Influence of trace erythromycin and erythromycin-H(2)O on carbon and nutrients removal and on resistance selection in sequencing batch reactors (SBRs)

Three sequencing batch reactors (SBRs) were operated in parallel to study the effects of trace erythromycin (ERY) and ERY-H(2)O on the treatment of a synthetic wastewater. Through monitoring (1) daily effluents and (2) concentrations of nitrogen (N) and phosphorous (P) in certain batch cycles of the three reactors operated from transient to steady states, the removal of carbon, N, and P was affected negligibly by ERY (100 µg/L) or ERY-H(2)O (50 µg/L) when compared with the control reactor.
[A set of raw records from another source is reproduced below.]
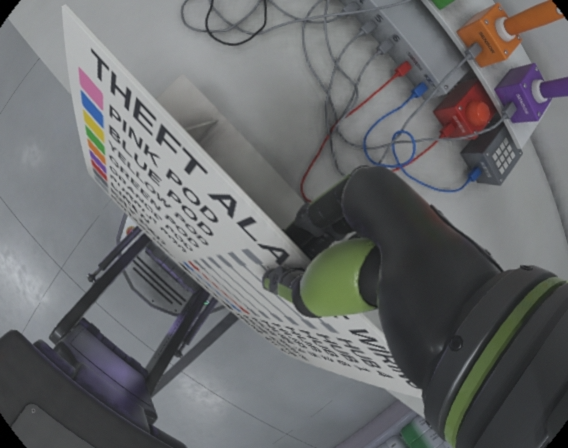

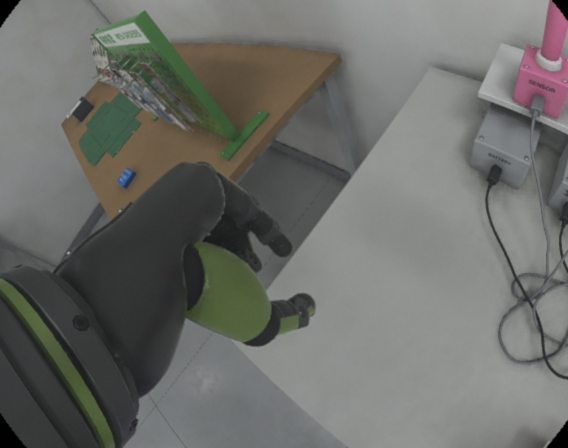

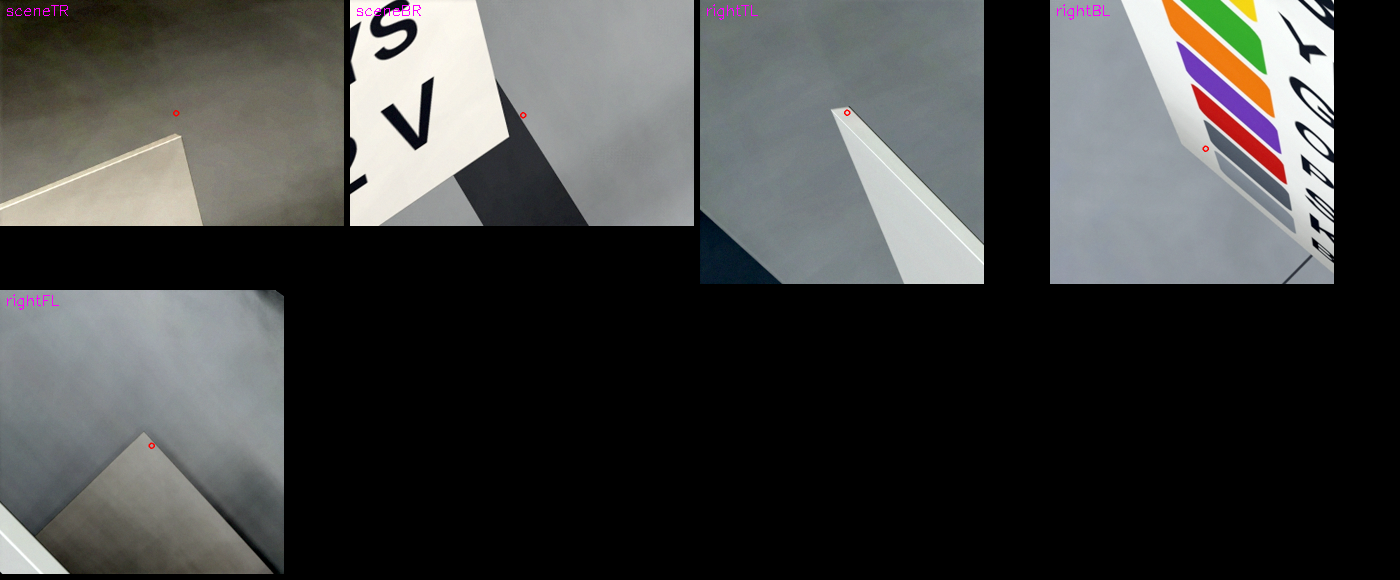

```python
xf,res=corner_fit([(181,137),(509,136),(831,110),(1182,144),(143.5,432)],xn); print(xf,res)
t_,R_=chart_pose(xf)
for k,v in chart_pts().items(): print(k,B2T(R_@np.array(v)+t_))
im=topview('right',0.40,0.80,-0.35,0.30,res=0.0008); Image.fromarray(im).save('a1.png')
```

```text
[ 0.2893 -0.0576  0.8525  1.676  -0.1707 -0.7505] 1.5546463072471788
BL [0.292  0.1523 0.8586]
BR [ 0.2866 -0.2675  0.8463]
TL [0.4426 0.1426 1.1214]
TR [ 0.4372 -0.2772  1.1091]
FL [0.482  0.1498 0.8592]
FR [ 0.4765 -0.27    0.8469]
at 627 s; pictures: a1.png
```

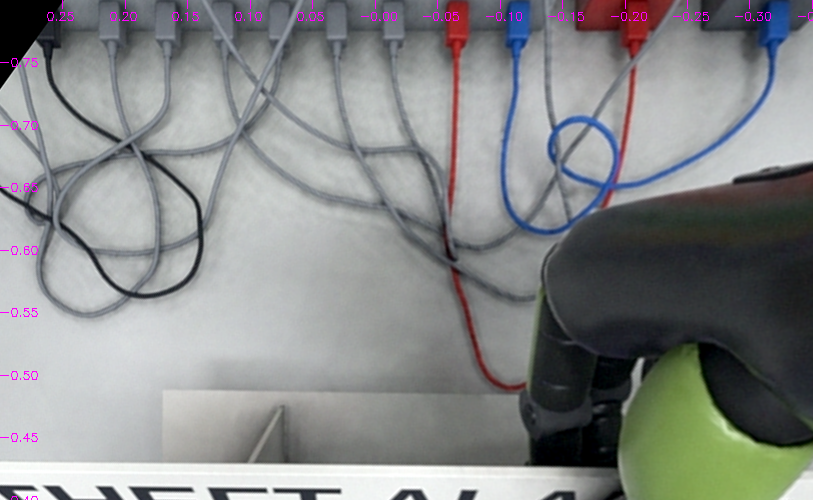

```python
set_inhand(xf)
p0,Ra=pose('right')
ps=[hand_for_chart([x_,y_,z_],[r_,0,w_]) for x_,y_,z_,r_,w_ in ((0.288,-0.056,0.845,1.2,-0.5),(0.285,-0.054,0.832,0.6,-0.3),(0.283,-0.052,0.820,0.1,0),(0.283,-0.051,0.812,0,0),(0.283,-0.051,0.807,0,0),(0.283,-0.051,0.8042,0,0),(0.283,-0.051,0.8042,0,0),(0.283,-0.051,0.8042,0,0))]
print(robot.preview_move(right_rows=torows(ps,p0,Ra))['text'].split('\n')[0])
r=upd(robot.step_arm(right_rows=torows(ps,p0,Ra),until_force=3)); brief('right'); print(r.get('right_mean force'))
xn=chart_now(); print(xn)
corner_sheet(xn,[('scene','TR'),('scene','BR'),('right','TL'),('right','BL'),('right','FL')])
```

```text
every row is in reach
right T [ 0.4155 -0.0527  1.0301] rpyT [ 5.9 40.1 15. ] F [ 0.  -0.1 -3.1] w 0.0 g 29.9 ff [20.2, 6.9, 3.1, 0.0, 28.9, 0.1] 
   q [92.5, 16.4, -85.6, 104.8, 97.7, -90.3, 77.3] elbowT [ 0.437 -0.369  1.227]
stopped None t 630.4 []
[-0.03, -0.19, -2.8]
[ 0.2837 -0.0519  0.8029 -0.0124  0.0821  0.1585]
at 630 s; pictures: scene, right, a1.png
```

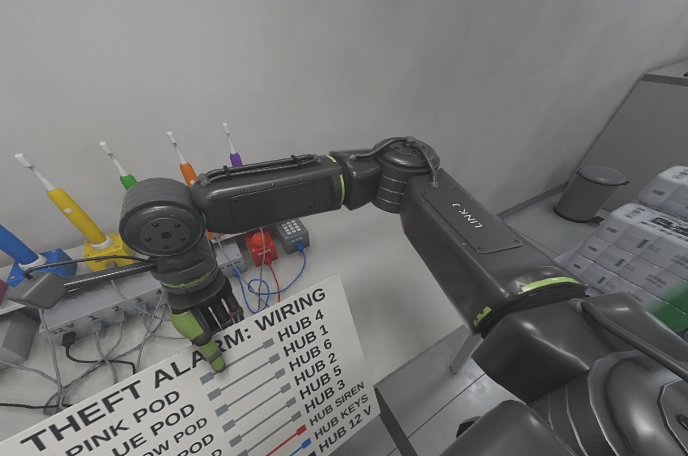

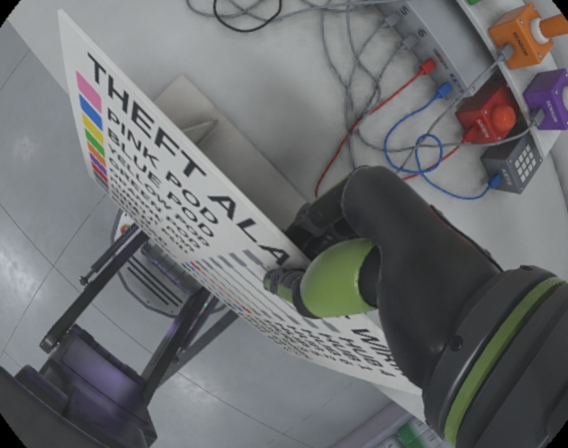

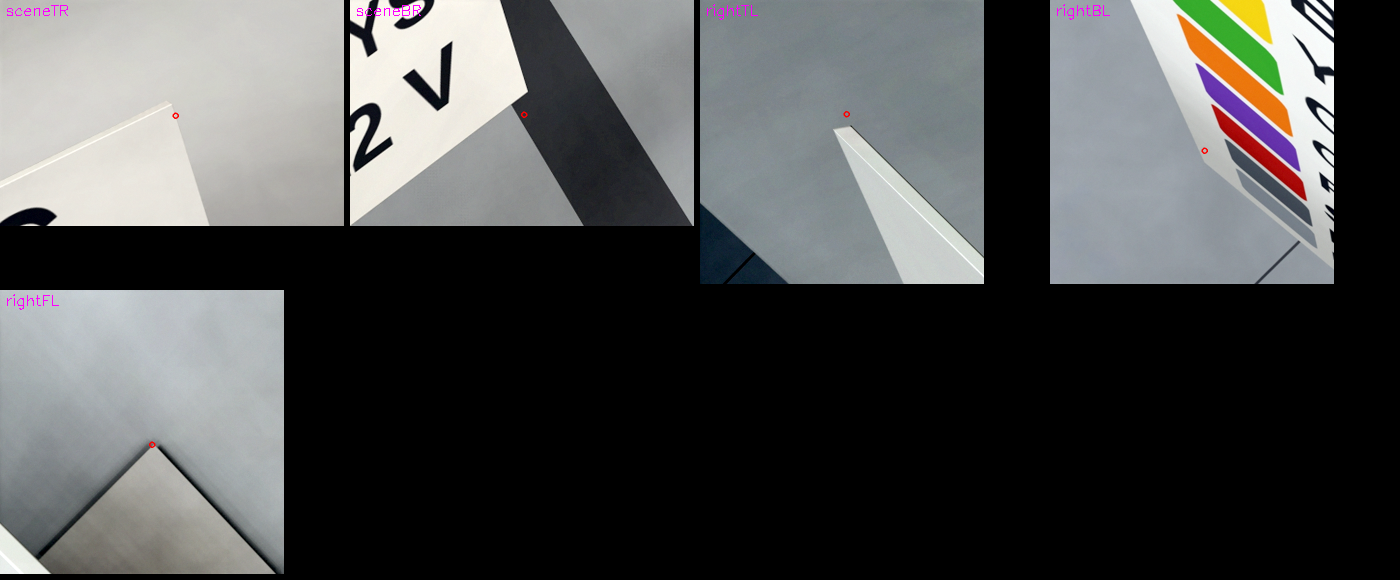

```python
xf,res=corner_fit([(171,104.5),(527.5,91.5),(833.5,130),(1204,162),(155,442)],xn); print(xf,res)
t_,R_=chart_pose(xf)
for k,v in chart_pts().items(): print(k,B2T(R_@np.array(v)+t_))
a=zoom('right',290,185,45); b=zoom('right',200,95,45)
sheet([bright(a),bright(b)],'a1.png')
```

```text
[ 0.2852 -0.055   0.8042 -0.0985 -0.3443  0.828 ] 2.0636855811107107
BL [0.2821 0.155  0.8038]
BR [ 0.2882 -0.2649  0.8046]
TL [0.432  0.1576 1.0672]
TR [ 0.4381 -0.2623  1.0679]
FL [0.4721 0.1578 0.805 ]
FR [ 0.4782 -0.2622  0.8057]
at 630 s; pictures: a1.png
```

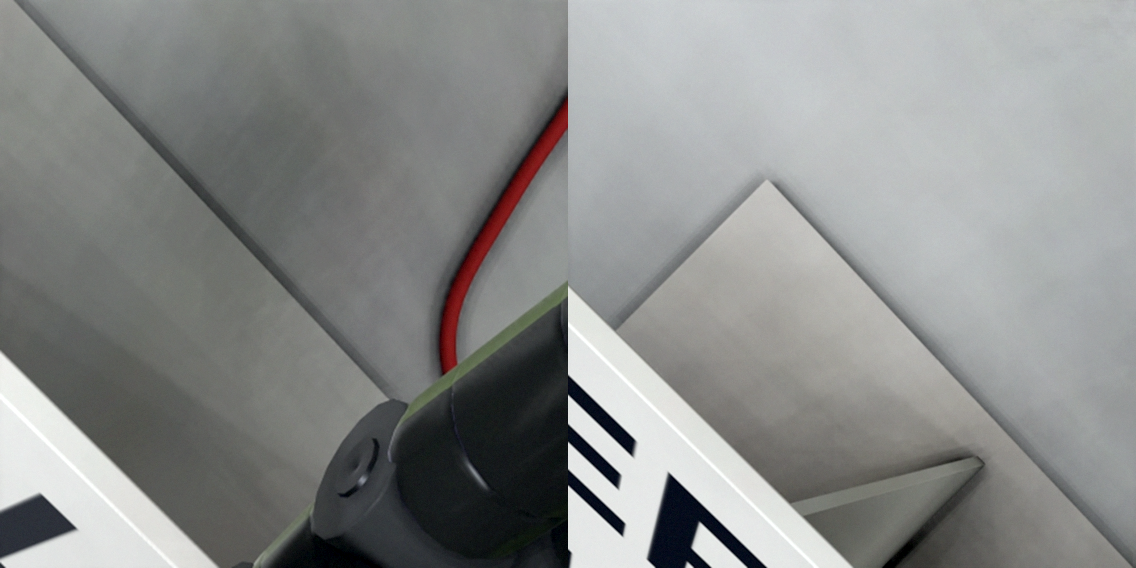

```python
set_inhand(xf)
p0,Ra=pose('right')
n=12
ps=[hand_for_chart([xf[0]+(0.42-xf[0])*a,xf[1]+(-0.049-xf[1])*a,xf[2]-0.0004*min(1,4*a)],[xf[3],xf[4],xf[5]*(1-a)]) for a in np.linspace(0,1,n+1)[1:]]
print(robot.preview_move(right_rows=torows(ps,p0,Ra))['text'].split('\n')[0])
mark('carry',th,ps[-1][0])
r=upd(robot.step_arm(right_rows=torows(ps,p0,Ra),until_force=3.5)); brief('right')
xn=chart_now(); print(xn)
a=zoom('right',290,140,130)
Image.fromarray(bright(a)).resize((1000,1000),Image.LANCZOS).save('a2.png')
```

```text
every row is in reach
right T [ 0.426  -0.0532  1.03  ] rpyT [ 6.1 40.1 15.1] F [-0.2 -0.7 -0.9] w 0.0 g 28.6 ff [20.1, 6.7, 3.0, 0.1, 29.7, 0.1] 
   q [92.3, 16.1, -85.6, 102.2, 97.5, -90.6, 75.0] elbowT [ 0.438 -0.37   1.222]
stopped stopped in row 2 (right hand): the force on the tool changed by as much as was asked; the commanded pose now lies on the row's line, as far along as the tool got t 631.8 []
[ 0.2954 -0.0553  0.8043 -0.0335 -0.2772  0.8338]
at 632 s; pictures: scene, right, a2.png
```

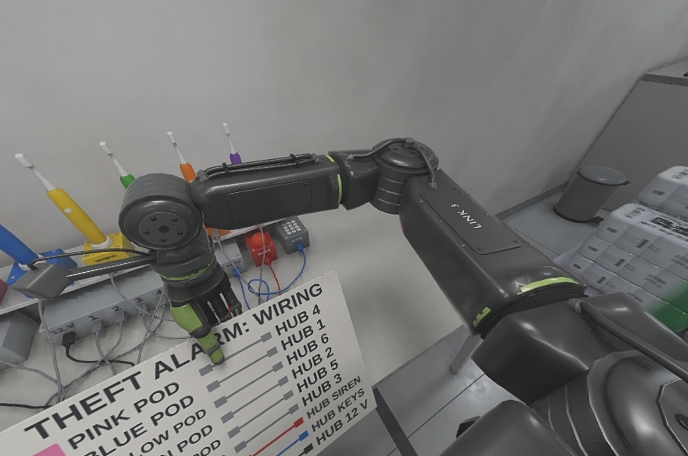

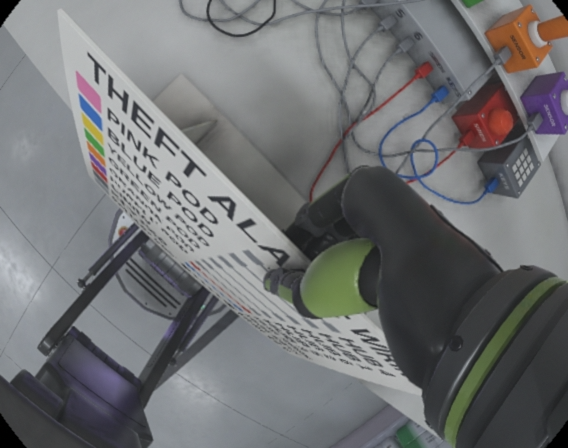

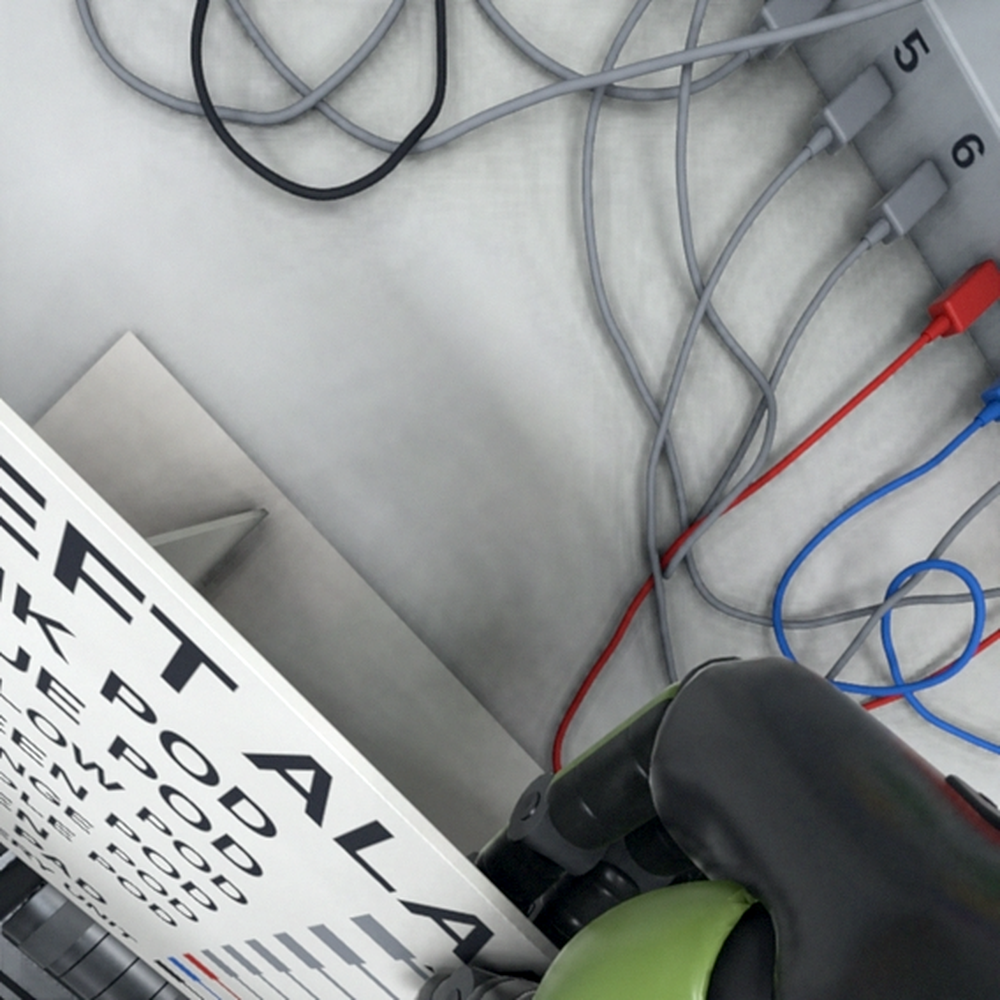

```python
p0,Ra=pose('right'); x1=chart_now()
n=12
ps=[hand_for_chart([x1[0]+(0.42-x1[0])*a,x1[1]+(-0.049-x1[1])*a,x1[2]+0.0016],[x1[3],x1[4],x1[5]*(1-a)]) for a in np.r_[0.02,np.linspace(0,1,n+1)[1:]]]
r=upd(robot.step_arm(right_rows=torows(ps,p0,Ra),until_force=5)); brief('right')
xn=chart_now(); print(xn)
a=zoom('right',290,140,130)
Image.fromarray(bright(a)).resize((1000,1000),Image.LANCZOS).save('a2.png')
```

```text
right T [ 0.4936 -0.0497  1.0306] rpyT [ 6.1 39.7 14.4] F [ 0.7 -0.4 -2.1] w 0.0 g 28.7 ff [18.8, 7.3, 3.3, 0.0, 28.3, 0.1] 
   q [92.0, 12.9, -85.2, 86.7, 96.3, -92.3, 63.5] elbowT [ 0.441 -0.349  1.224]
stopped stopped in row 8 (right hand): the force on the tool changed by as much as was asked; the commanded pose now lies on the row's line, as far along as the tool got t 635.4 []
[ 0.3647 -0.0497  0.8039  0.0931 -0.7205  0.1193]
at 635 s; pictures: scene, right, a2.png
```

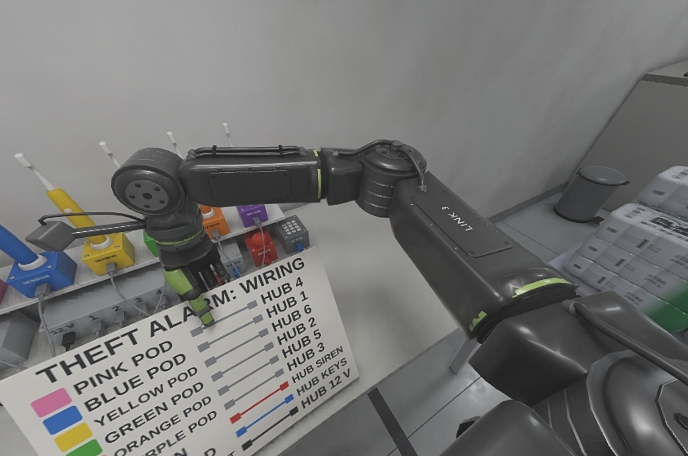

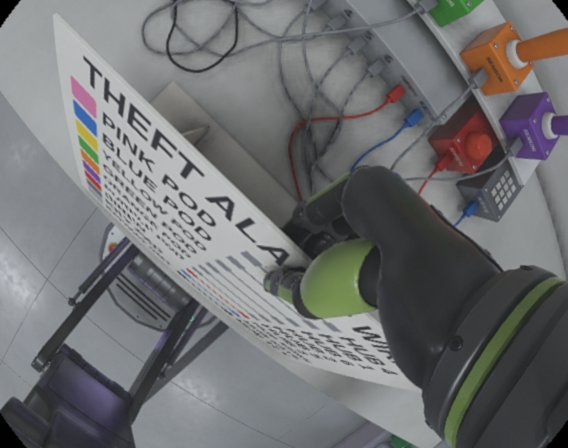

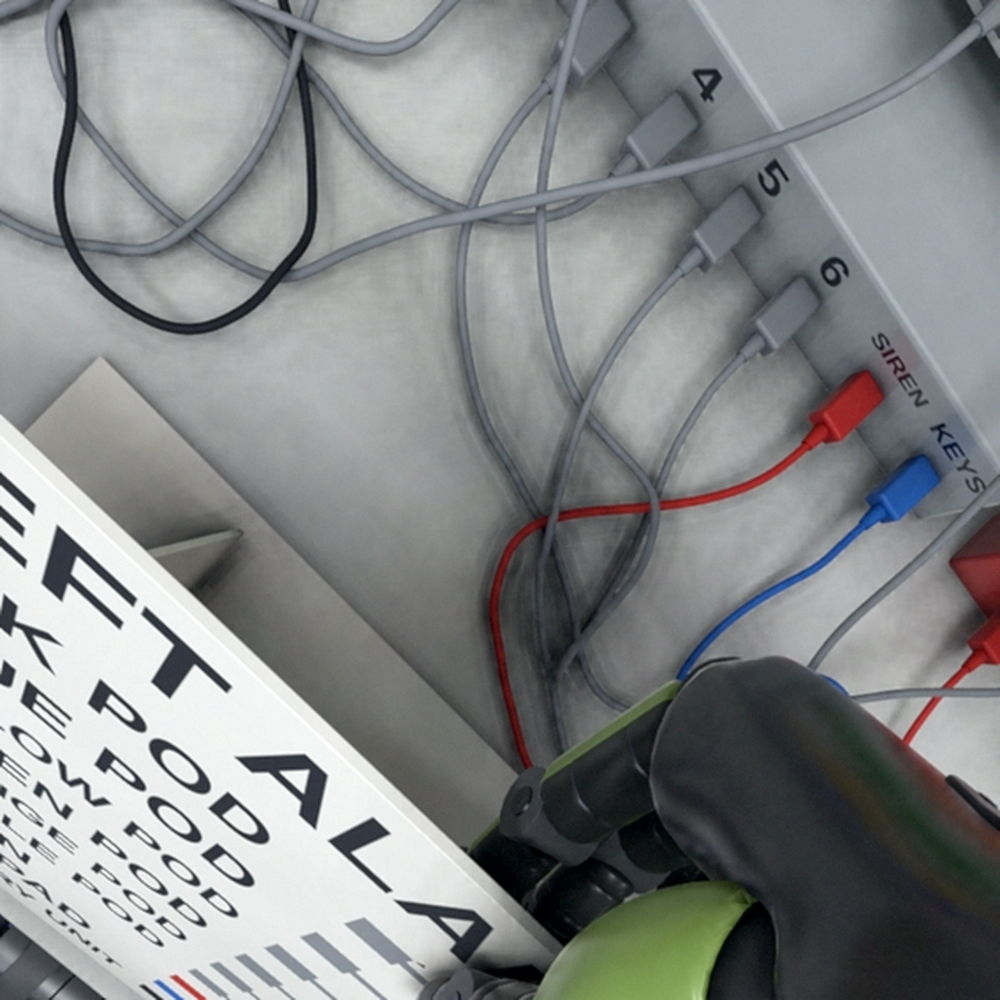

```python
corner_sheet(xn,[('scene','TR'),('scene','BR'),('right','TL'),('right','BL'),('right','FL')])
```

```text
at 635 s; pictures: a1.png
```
However, through analyzing microbial communities of the three steady state SBRs on high-density microarrays (PhyloChip), ERY, and ERY-H(2)O had pronounced effects on the community composition of bacteria related to N and P removal, leading to diversity loss and abundance change. The above observations indicated that resistant bacteria were selected upon exposure to ERY or ERY-H(2)O. Short-term batch experiments further proved the resistance and demonstrated that ammonium oxidation (56–95%) was inhibited more significantly than nitrite oxidation (18–61%) in the presence of ERY (100, 400, or 800 µg/L). Therefore, the presence of ERY or ERY-H(2)O (at µg/L levels) shifted the microbial community and selected resistant bacteria, which may account for the negligible influence of the antibiotic ERY or its derivative ERY-H(2)O (at µg/L levels) on carbon, N, and P removal in the SBRs. ELECTRONIC SUPPLEMENTARY MATERIAL: The online version of this article (doi:10.1007/s00253-009-2201-7) contains supplementary material, which is available to authorized users.